MADD: Multi-Agent Drug Discovery Orchestra
Gleb V. Solovev, Alina B. Zhidkovskaya, Anastasia Orlova, Nina Gubina, Anastasia Vepreva, Rodion Golovinskii, Ilya Tonkii, Ivan Dubrovsky, Ivan Gurev, Dmitry Gilemkhanov, Denis Chistiakov, Timur A. Aliev, Ivan Poddiakov, Galina Zubkova, Ekaterina V. Skorb, Vladimir Vinogradov, Alexander Boukhanovsky, Nikolay Nikitin, Andrei Dmitrenko, Anna Kalyuzhnaya, Andrey Savchenko
2025-11-13
Summary
This paper introduces a new AI system called MADD that helps researchers find potential drug candidates more easily and effectively.
What's the problem?
Traditionally, finding the first promising molecules, called 'hits', for a new drug is a slow and expensive process that requires a lot of lab work. While recent AI tools, especially those using large language models, can speed things up, they've become complicated and hard for scientists who primarily work in the lab to use directly.
What's the solution?
The researchers created MADD, which is like a team of AI 'agents' working together. You can simply describe what kind of molecule you're looking for in plain language, and MADD automatically builds and runs a customized search process to find potential hits. It combines the ability of language models to understand your request with the precision of specialized tools for designing and testing molecules. They tested MADD on several real-world drug discovery problems and showed it performs better than other AI-based methods.
Why it matters?
MADD makes advanced AI drug discovery tools more accessible to researchers without extensive AI expertise, potentially accelerating the development of new medicines. They also created a new standard dataset to help others build and improve similar AI systems, pushing the field forward towards a future where AI plays a bigger role in designing drugs.
Abstract
Hit identification is a central challenge in early drug discovery, traditionally requiring substantial experimental resources. Recent advances in artificial intelligence, particularly large language models (LLMs), have enabled virtual screening methods that reduce costs and improve efficiency. However, the growing complexity of these tools has limited their accessibility to wet-lab researchers. Multi-agent systems offer a promising solution by combining the interpretability of LLMs with the precision of specialized models and tools. In this work, we present MADD, a multi-agent system that builds and executes customized hit identification pipelines from natural language queries. MADD employs four coordinated agents to handle key subtasks in de novo compound generation and screening.
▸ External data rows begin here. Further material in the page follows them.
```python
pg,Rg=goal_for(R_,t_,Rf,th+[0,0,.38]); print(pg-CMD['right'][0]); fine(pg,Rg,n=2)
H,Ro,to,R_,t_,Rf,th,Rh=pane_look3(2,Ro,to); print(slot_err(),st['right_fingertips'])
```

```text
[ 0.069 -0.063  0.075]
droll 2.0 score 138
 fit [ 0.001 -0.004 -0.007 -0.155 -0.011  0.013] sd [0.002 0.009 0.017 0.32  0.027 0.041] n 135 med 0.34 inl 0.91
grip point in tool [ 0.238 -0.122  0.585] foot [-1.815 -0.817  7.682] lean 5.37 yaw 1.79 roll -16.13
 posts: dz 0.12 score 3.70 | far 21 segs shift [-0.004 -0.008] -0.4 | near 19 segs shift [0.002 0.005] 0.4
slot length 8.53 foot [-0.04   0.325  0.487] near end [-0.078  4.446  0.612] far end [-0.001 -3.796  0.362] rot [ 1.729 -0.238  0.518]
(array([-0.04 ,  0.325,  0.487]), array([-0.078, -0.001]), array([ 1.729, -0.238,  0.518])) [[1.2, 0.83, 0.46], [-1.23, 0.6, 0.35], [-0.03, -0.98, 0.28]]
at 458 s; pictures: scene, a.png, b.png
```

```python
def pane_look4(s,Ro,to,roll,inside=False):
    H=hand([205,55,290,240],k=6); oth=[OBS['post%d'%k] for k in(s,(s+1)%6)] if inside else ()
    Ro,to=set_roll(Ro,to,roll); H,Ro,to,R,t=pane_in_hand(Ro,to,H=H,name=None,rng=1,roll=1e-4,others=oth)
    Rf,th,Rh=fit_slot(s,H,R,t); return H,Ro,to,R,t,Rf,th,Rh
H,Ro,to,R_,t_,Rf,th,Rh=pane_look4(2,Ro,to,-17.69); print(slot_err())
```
We evaluate MADD across seven drug discovery cases and demonstrate its superior performance compared to existing LLM-based solutions. Using MADD, we pioneer the application of AI-first drug design to five biological targets and release the identified hit molecules. Finally, we introduce a new benchmark of query-molecule pairs and docking scores for over three million compounds to contribute to the agentic future of drug design.